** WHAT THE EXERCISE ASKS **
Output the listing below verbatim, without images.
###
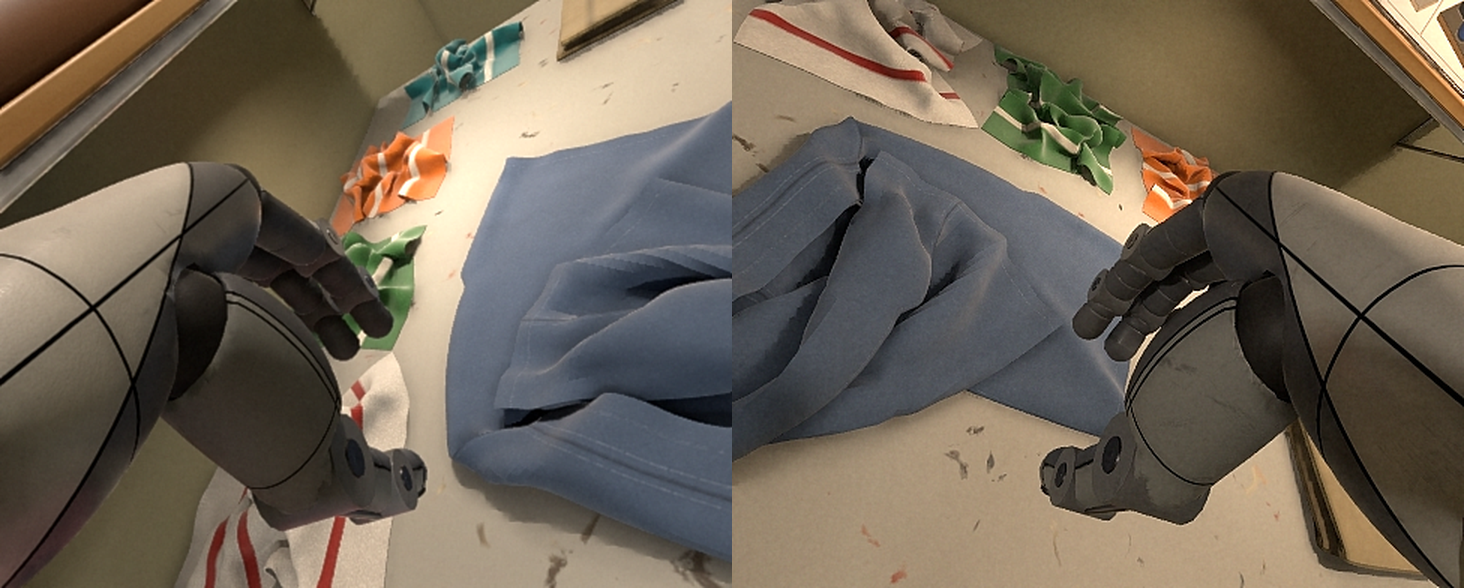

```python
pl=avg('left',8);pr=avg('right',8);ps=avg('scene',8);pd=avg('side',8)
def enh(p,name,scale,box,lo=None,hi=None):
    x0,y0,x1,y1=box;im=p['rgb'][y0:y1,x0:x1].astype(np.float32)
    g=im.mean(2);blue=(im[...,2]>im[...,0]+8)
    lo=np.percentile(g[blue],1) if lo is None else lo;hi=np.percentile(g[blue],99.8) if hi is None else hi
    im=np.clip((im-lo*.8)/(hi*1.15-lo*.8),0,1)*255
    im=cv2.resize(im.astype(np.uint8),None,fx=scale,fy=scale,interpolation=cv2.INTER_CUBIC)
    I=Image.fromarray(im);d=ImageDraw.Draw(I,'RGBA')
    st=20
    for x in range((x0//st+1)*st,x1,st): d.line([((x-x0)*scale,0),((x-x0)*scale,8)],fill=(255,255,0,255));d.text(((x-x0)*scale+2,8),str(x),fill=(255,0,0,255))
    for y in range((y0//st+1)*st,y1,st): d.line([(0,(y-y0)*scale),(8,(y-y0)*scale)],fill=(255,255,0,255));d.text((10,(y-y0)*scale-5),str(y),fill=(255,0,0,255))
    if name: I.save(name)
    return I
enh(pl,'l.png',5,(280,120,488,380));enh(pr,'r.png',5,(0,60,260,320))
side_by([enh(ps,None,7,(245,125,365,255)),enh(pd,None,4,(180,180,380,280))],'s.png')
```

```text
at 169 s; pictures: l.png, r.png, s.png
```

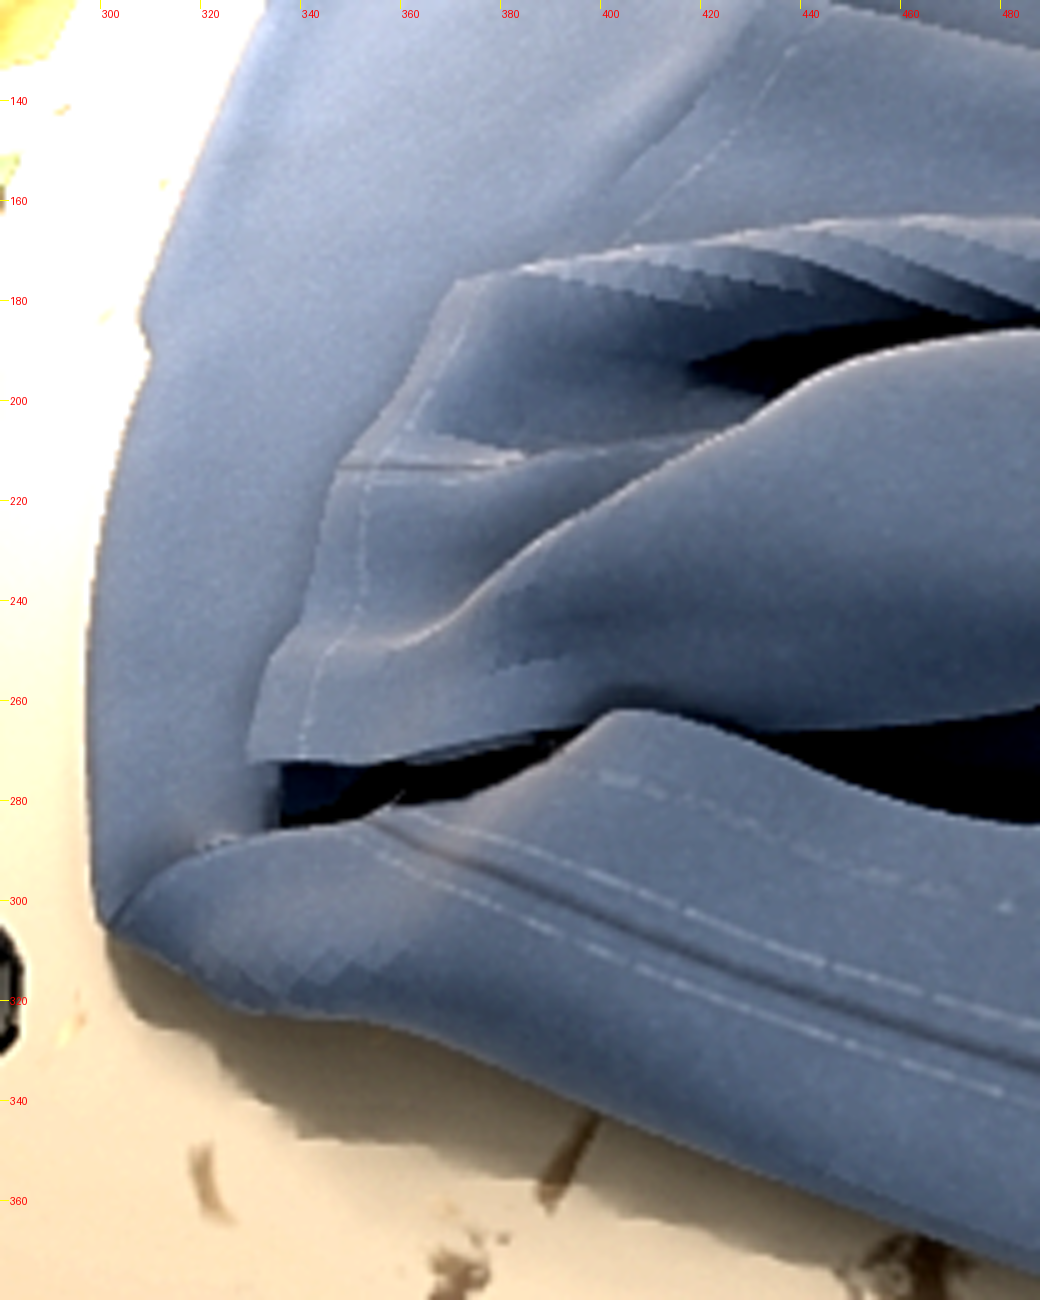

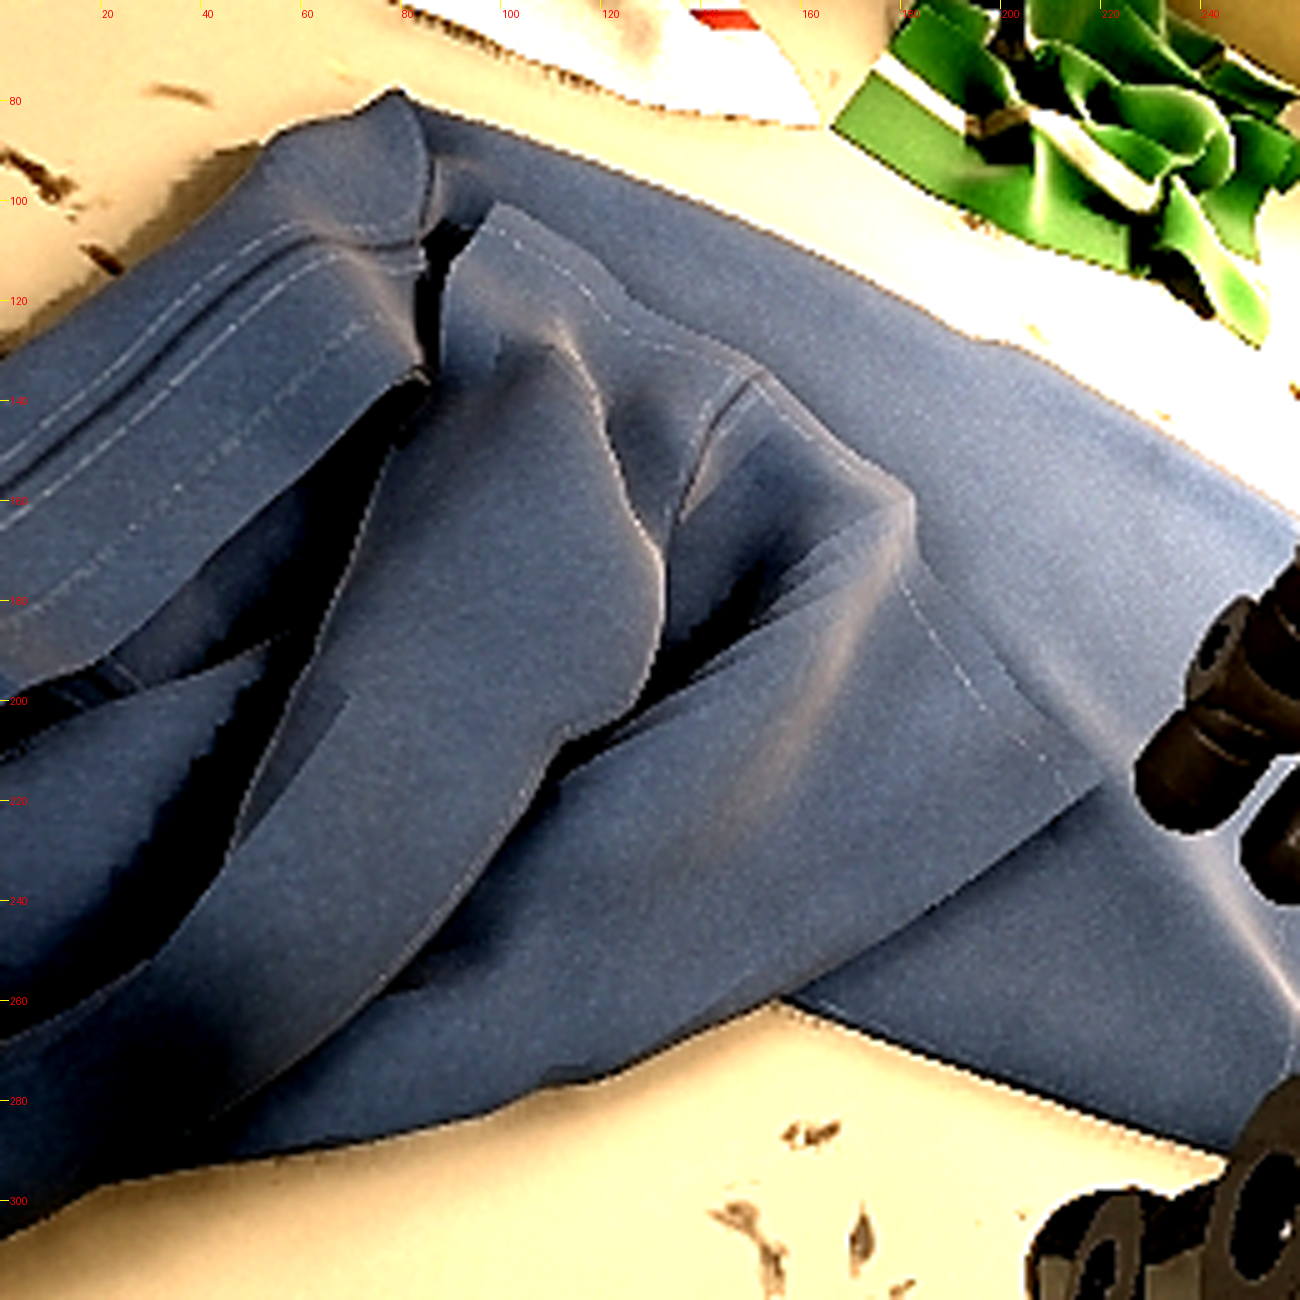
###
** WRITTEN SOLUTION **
```python
pl=avg('left',8);pr=avg('right',8);ps=avg('scene',8);pd=avg('side',8)
def enh(p,name,scale,box,lo=None,hi=None):
    x0,y0,x1,y1=box;im=p['rgb'][y0:y1,x0:x1].astype(np.float32)
    g=im.mean(2);blue=(im[...,2]>im[...,0]+8)
    lo=np.percentile(g[blue],1) if lo is None else lo;hi=np.percentile(g[blue],99.8) if hi is None else hi
    im=np.clip((im-lo*.8)/(hi*1.15-lo*.8),0,1)*255
    im=cv2.resize(im.astype(np.uint8),None,fx=scale,fy=scale,interpolation=cv2.INTER_CUBIC)
    I=Image.fromarray(im);d=ImageDraw.Draw(I,'RGBA')
    st=20
    for x in range((x0//st+1)*st,x1,st): d.line([((x-x0)*scale,0),((x-x0)*scale,8)],fill=(255,255,0,255));d.text(((x-x0)*scale+2,8),str(x),fill=(255,0,0,255))
    for y in range((y0//st+1)*st,y1,st): d.line([(0,(y-y0)*scale),(8,(y-y0)*scale)],fill=(255,255,0,255));d.text((10,(y-y0)*scale-5),str(y),fill=(255,0,0,255))
    if name: I.save(name)
    return I
enh(pl,'l.png',5,(280,120,488,380));enh(pr,'r.png',5,(0,60,260,320))
side_by([enh(ps,None,7,(245,125,365,255)),enh(pd,None,4,(180,180,380,280))],'s.png')
```

```text
at 169 s; pictures: l.png, r.png, s.png
```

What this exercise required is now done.